On Tue, Dec 21, 2004 at 06:43:43PM +0000, Christian Smith wrote:
> On Tue, 21 Dec 2004, Ben Fitzgerald wrote:
> 
> >On Tue, Dec 21, 2004 at 02:57:07PM +0000, Christian Smith wrote:
> >> On Mon, 20 Dec 2004, Ben Fitzgerald wrote:
> >>
> >Christian,
> >
> >yes, I see your point, but almost all hardware is sourced from suppliers
> >and brought together to create a product. I'm not saying sun made their
> >own capacitors for their own motherboards and refused to verify if other
> >capacitors work with their kit (a silly example but you see what I
> >mean). If you run solaris on kit you got from a non-sun supplier would
> >the support be as complete? Not sure it would, but then they can't cater
> >for all permutations to the same standard - who could. My perspective
> >here is sun h/w vs. x86, which has a very broad choice that is driving
> >down prices.
> 
> 
> If I buy a Solaris based solution from Fujitsu, with support contract, I
> don't care that Solaris is a SUN product. Fujitsu will support me within
> the obligations of the contract, including Solaris.
> 
> 
> >
> >If you get a V100 now you pay a good whack for it and it comes with a
> >bog-standard pci + ide drive. I believe it's western digital? I wouldn't
> >describe plugging the cable into the mobo socket as great engineering.
> >I think you pay nearly a grand for these. I have no axe to grind against
> >sun, they are okay. And their headless support is great. I just know
> >that I wouldn't buy one for myself because that's when my value for
> >money instincts really go nuts!
> 
> 
> So, it'll be how much more expensive than an equivalent PC? Given the
> headless support by default, the difference can be saved with a single
> call out to the datacenter to manually debug a boot problem. BIOS problem
> on your cheap PC? Better get in the car.

x86 boxes can have headless support. many do. if the bios totally failed
then you would need to replace the bios chip, but if the openprom fails
on solaris, I believe that would also need replacing. (I believe you can
jump one pc from another but I've never tried this - sounds hairy!)

> Of course, it depends on how much you need the support. The extra $$$ can
> look pretty cheap against a days worth of downtime as you scrabble around
> sourcing parts for the cheap PC, instead of ringing SUN 24/7 and getting
> the parts required and fitted within 4hrs[*].
> 

Why must this PC be cheap?

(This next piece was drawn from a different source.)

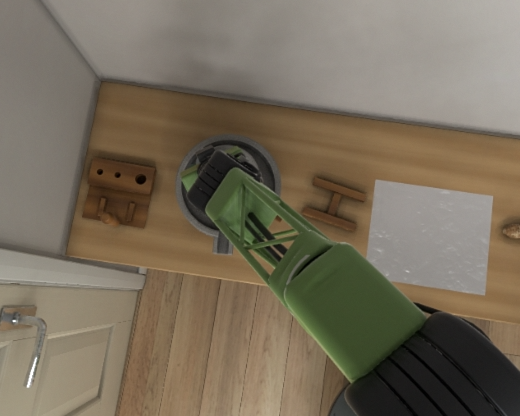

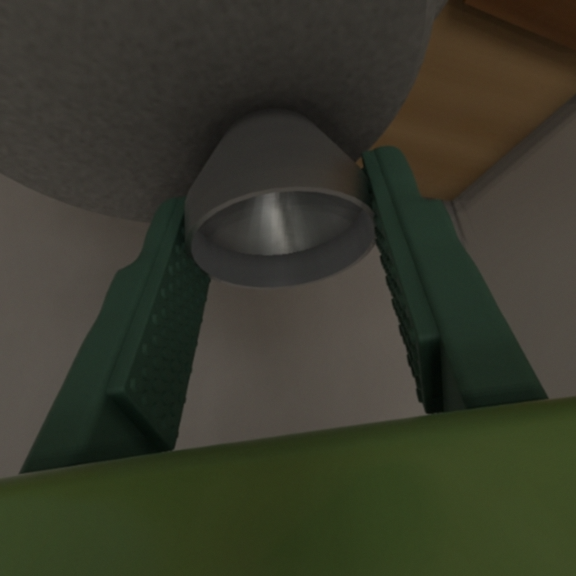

HP are manufacturing and shifting rather
expensive systems with sophisticated monitoring. HP offer support
and quick delivery of replacement hardware. SUN are not the only company
to offer support. That said, my experience of SUN support is that it is
good (I'll forget the time they delivered the wrong disk and I had to
stay until 2am, missing Match of the Day!!!). But HP deliver quickly too.

The HP dl380 boxes are several grand with 4 x 3.2GHz high end x86 chips.
The V440 has 4 x 1.28GH procs. Looking on google a V440 is at least
5,500GBP and the HP is around 2,0000GBP That's quite a difference when
you consider the bang per buck.

> People get the expensive support and redundent, high quality hardware when
> they can't afford the downtime, period. There, SUN, along with the other
> high price UNIX vendors, dick on Lintel based solutions.

Again, you can get x86 solutions that offer redundancy. And you can
pay for good quality disks, scsi controllers etc on x86, don't you
think? Also, large companies that cannot afford downtime have moved
from SUN to x86.

> >I think your last comment is telling - "in the old days". Are we agreed
> >that the sun is setting? Maybe due to a change in thinking (bad hardware
> >is acceptable, just pile 'em high + sell 'em cheap) or perhaps sun's
> >customers do not agree that the value sun added in sourcing and
> >assembling the hardware justified the price of a system. I suspect
> >it could be a bit of both. Either way, it's looking like sun will not last
> >too long.
> 
> 
> My "in the old days" is based on the SUN kit I have direct experience of.
> Lately, I only have direct access to Ultra5/10s, but the Ultra30/60 seem
> solid, SCSI beasts, equivalent to the SS20 of old, and the SCSI based
> servers seem to be a cut above any PC hardware we have. Just nice details
> like front loading PSUs and card mounted removable NVRAM (or hostid card,
> whatever) are nice touches PCs don't have.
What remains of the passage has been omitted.